Со стороны безводной пустыни снова задул сильный ветер, запорашивая очи прохожих песком. Отворачиваясь от встречного суховея, прикрывая очи, Скоморох и Молчун шли по Итильским улочкам, иногда незаметно проверяя, не следует ли кто за ними.
— Что-то сегодня не так, брат Скоморох, — озабочено молвил Молчун, — гляди, всё торжище полно стражи конной и пешей, все будто ждут чего-то.
— Да не только торжище, весь Жёлтый город будто улей. Не нравится мне эта суета, затылком опасность чую.
— Погоди, — вдруг замер Молчун. — Что бы ты сделал на месте начальника тайной стражи, коли б твоя дружина собиралась в поход идти нежданно для ворога?
— Перекрыл бы все выходы, и вперворядь для чужестранных купцов! — выпалил мгновенно быстрый на догадки Скоморох.
Они, не сговариваясь, поспешили к пристани.
— Гляди, Скоморох, а вон и твой знакомец в лисьей шапке, — молвил охоронец, слегка толкнув сотоварища в бок.
— Вижу, он знак сделал, чтоб я за ним пошёл, иди медленнее, я догоню.
— Живо назад! — возвратившись, мрачно молвил Скоморох. — Хазарин речёт, кто-то порезал и ограбил их купцов. Нашли в спине одного из убитых нож новгородского купца, сейчас разгневанные итильцы идут резать новгородских, а заодно и всех купцов славянского вида, кто под руку попадётся, бежим!
— Всё, купец, закончился твой торг, уходить надо! — крикнул Молчун, вбегая в лавку-мазанку, где в благодатной тени восседал среди товара его хозяин — ладожский торговец Зуй.
— Ты чего… — оторопело вытаращил очи купец на неожиданную дерзость обычно неразговорчивого и послушного работника, — чего на меня, да ты… — от нахлынувшего возмущения и растерянности хозяин стал заикаться.
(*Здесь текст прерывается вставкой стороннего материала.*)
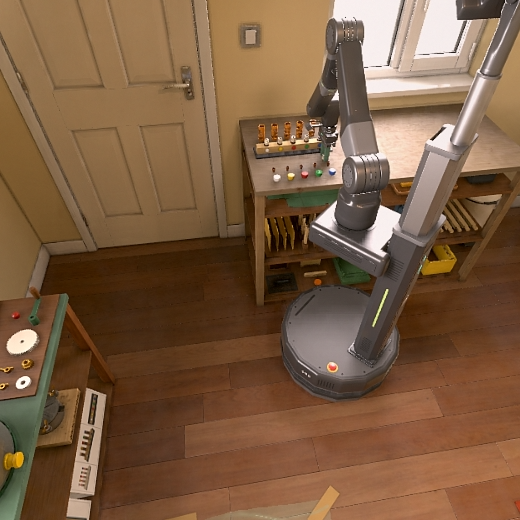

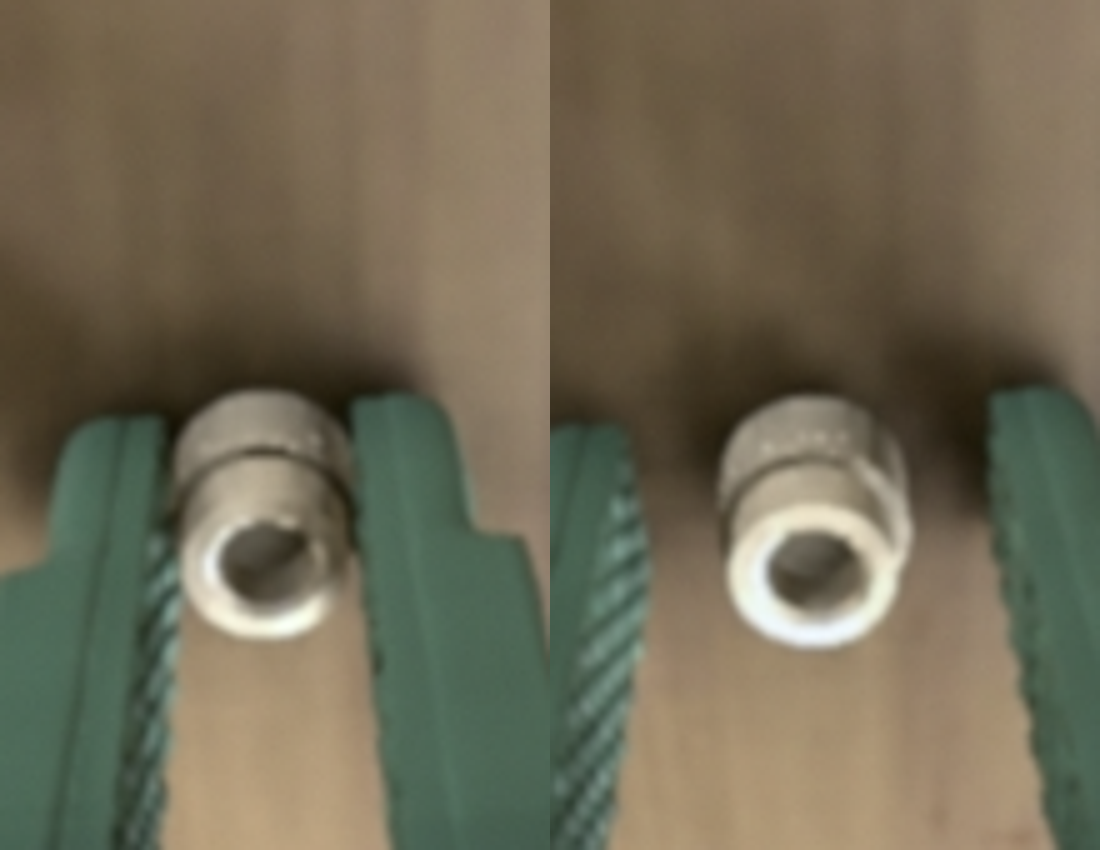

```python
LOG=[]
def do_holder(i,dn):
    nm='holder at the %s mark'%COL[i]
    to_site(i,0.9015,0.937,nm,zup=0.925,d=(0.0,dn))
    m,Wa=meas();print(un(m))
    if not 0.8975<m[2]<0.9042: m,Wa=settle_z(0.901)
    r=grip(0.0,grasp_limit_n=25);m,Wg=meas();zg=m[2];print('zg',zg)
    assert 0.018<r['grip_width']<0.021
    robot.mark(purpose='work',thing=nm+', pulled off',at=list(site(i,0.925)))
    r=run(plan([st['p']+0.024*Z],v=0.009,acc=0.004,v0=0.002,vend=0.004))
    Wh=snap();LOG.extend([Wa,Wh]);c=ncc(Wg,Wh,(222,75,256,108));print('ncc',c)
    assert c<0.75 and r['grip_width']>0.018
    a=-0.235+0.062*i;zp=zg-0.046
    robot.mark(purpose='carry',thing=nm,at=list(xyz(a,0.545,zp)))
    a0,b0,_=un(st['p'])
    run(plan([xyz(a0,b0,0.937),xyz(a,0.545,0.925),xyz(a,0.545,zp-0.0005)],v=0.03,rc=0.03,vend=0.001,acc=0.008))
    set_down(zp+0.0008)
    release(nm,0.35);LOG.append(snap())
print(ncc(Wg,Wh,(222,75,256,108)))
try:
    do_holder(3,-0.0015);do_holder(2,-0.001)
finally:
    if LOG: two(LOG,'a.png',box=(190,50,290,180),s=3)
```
Охоронец, не глядя на купца, сильными ударами ног расшвырял лежащие в углу тюки с товаром, что-то взял, что-то отбросил в сторону.
— Айда на пристань! — проговорил Скоморох, на миг появившись в проёме открытой двери. — На подворье, где останавливаются купцы, уже началось. Ещё немного — и разъярённая толпа будет здесь, тебя не просто зарежут, как барана, а растопчут и разорвут на куски! — скороговоркой бросил он оторопевшему купцу.
— Да как же, а товар… дак того… что же это… — растерянно забормотал Зуй.
— Почто стал-то, болезный, — сострадательным тоном спросил Скоморох, — пенязи считаешь ты споро, да смекаешь туго. Тебе же словенской речью молвлено, что на твоих весах на одной чаше живот твой, а на другой товары и барыш. Только запомни, брат Зуй, что ещё никому не удавалось после кончины барыш свой с собою прихватить. Коли решил попробовать, так оставайся, — уже спокойно-безразличным тоном заключил быстрый на слово Скоморох.
— Так вы, того… кто такие, откуда?..
— Совсем худо у тебя с головушкой, купец. Охоронцы мы твои, настоящие охоронцы, смекаешь? Оттого и упреждаем, что ноги уносить надо. Ты как хочешь, а мы ждать тебя не станем, каждый живота своего владетель. А ты где был? Я думал, ты на месте! — напустился Скоморох на вбежавшего Ерошку.